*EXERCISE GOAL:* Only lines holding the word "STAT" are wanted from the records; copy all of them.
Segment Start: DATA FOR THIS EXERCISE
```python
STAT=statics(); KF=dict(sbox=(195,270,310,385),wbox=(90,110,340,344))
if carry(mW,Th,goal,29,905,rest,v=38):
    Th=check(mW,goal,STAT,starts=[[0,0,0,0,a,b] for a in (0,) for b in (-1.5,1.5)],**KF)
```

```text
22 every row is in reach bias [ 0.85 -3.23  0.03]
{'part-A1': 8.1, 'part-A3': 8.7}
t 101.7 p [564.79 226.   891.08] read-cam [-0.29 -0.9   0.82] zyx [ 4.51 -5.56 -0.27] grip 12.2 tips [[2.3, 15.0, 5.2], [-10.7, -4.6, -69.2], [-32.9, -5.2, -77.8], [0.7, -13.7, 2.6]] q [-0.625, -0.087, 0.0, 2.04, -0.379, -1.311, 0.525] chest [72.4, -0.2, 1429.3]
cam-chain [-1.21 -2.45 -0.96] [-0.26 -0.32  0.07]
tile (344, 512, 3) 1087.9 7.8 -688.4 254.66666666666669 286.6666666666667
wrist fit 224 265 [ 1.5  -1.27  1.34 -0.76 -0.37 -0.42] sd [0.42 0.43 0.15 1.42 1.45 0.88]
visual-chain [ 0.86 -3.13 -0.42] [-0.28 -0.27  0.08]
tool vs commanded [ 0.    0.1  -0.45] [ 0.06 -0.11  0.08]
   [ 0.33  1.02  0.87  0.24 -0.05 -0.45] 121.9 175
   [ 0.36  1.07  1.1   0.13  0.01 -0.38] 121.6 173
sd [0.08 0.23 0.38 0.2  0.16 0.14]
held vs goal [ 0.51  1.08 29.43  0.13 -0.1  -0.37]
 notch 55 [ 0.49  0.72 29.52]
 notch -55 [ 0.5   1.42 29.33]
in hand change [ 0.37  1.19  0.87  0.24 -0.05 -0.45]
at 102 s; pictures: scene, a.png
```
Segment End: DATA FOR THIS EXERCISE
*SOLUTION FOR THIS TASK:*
STAT=statics(); KF=dict(sbox=(195,270,310,385),wbox=(90,110,340,344))
    Th=check(mW,goal,STAT,starts=[[0,0,0,0,a,b] for a in (0,) for b in (-1.5,1.5)],**KF)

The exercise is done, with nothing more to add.